Has anyone else noticed that the Japanophiles are going ape **** over this film because they see it as a rip off of BR? Many of them even say that they haven't seen both films or even either. I'm so sick of this whole "Japanese media is great and all western media is garbage" thing. It's like this is their territory and they have to defend it.
Okay, let's have some fun with this.
First up, there is nothing separate about the Japanese and American film, TV, music, animation, and comic/manga industries. In some cases they are the same companies (e.g. Sony) doing the same kind of things in both countries. The shared history goes right back too. Creative people from those industries in both countries have been 'borrowing' and learning from each other on a large scale since at least the early C20th.
I left the UK out of that, but the same is true for us. We have been involved in the same kind of process with both countries.
It's not just us either. The French for example. Hollywood has remade French movies in the same way as they remake Japanese movies. The French have also borrowed from the Americans.
So why do (mostly young male) people get so hung up on rubbishing America for 'ripping off' Japanese things? Short answer is that they don't know the history.
Now let's take a look at Battle Royale. First off, it was a novel. A novel which was critical of Japanese culture, and which was essentially a 'teenage freedom' story. Has there ever been any such story in the USA or here before Battle Royale? Oh yes. The Americans actually invented the idea of the teenager and a big shift in culture and cultural products soon followed. It may seem odd but before roughly the 1950s there was no such concept as the teenager. People just went from being children to being working adults. Nothing in between. But by the late 1960s we had caught the same cultural turn and were turning out 'teenager' material in vast abundance too. Why not look back at some of our own?
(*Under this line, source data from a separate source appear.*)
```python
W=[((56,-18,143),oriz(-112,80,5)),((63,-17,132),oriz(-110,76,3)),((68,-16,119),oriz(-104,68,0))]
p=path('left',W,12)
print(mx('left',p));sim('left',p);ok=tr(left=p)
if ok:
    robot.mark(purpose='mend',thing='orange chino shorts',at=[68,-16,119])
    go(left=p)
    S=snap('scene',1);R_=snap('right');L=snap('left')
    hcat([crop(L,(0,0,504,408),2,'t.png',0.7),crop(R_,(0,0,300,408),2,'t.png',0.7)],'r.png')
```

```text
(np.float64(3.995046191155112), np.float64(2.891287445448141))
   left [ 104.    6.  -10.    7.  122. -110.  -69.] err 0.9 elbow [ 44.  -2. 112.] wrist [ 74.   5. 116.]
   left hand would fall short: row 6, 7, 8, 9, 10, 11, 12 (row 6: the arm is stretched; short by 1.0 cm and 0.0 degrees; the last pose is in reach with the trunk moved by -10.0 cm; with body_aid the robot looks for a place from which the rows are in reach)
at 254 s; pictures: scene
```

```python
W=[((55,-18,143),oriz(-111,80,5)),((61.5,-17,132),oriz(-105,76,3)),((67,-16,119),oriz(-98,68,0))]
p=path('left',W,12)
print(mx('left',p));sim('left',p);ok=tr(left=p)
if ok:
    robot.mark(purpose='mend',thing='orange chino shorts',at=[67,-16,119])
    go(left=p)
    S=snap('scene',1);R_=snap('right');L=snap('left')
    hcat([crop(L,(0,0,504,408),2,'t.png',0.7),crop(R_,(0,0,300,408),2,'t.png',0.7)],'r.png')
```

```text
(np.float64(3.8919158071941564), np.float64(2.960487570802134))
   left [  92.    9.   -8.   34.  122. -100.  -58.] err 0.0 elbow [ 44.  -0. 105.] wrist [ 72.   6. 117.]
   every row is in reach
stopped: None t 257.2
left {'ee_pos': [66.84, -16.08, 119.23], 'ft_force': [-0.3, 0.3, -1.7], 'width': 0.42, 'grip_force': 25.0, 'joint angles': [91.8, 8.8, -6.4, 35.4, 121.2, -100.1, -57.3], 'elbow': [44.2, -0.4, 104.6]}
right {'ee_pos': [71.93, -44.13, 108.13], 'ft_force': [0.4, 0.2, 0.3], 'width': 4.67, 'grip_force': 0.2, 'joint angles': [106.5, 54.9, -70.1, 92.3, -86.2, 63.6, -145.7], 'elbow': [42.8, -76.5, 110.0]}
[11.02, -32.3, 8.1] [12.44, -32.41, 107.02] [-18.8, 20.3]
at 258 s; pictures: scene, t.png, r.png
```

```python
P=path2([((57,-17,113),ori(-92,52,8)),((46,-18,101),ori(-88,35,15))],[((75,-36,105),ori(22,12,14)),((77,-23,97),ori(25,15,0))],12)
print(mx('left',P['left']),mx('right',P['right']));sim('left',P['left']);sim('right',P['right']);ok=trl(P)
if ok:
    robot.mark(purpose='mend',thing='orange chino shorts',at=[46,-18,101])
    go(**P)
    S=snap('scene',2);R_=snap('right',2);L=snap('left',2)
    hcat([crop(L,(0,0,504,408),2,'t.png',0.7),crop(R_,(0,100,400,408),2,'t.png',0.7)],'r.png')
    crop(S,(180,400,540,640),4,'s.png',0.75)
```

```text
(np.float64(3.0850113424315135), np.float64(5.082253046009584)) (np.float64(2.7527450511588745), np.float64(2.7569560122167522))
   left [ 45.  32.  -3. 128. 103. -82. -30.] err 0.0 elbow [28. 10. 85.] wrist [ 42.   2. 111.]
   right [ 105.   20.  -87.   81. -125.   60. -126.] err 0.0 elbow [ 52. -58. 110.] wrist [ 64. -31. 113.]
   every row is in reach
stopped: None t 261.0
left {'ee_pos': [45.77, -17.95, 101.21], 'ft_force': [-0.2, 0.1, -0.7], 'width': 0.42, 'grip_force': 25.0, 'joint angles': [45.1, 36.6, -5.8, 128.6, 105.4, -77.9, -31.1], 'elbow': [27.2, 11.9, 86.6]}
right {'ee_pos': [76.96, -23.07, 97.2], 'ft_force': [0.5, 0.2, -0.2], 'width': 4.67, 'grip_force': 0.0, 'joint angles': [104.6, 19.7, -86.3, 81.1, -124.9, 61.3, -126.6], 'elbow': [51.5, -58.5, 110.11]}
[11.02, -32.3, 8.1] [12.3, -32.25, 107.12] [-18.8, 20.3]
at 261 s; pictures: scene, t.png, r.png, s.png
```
Take a look at a film called
If from 1968 if you get the chance.
http://www.imdb.co.uk/title/tt0063850/
And Read Anthony Burgess' novel
A Clockwork Orange from 1962. You can watch Kubrick's film of the book too if you like.
Want something from the USA? Watch Rebel Without A Cause (1955) and see something of the start of 'the teenager'.
http://www.imdb.co.uk/title/tt0048545/
So in both the UK and the USA there have been plenty of novels and films about 'teenage' problems and adult's crushing the life out of teenagers from decades before Battle Royale was published. Do you suppose that any of them had some influence in making Battle Royale possible or even shaping it beyond what might be possible from just relying on Japanese cultural heritage and products?
As for The Hunger Games, I got the impression that the film was a pretty hollowed out version of the books. I haven't read the books, but I would not be surprised if they were a lot better than the film was. It's certainly true that the original Battle Royale novel is much better than the manga (worthless rubbish) and the film (Takeshi Kitano overacting and improvising whilst still looking bored and uninterested in the film) so if there is any comparison to be made it ought to be between the books rather than the films.
I hope that opens things up a bit for you.